Larry Ellison: Amazon, Salesforce.com Are Now Oracle's Biggest Competitors
That's the message he gave yesterday at a keynote speech in San Francisco in an event to promote Oracle's human resources cloud.
With that, he declared that his biggest competitor in the hardware market "used to be IBM, now I think it's Amazon," he said on stage. As PC World's James Niccolai reports, he also said:
"Our competitors are this whole new generation of cloud companies. We're focused on the infrastructure companies like Amazon and the SaaS companies like Salesforce ...
"We just swapped a bunch of big guys-IBM and SAP-for a bunch of other guys; small but agile."
The focus on the cloud is understandable. All the giant enterprise IT companies are doing the same - HP, Dell, Cisco, VMware, etc. - because cloud promises to be a huge, fresh area of growth as enterprises buy more of their IT needs as a monthly service delivered over the Internet instead of buying software and hardware and building it all in-house themselves.

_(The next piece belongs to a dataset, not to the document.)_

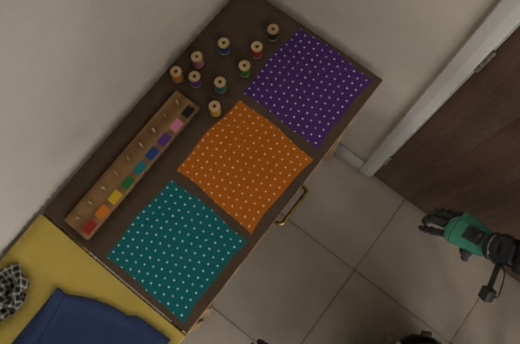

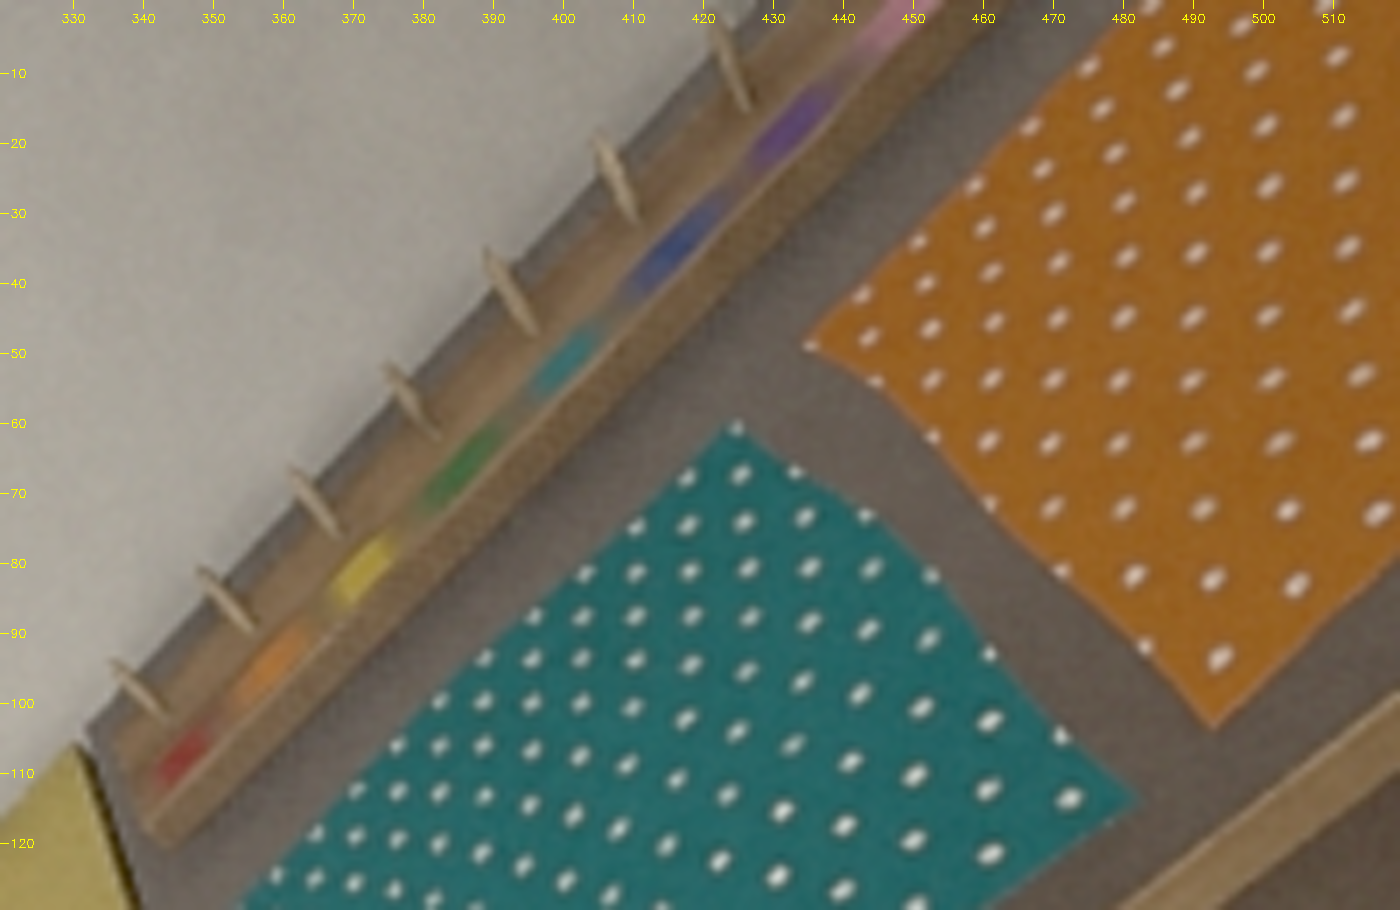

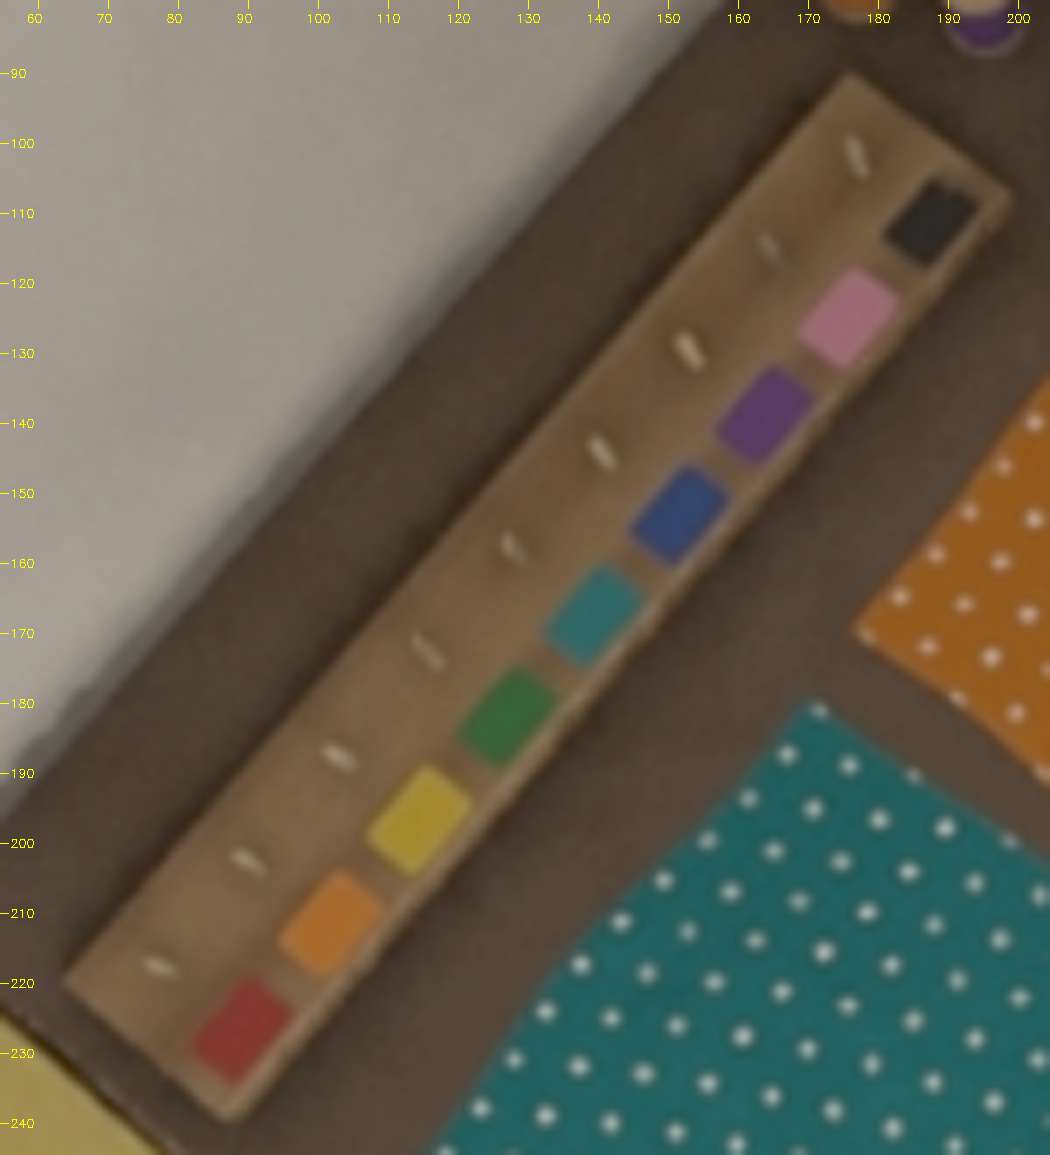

Enterprise spending on the type of cloud computing that Amazon offers is currently growing by 36% a year. This will be a $20 billion market by the end of 2016, the 451 Group Reports.
Oracle won't shake IBM off its tail that easily. IBM has also vowed to grab the cloud computing market away from Amazon and is gunning to turn cloud computing into a $7 billion business for itself by the end of 2015.
Disclosure: Jeff Bezos is an investor in Business Insider through his personal investment company Bezos Expeditions.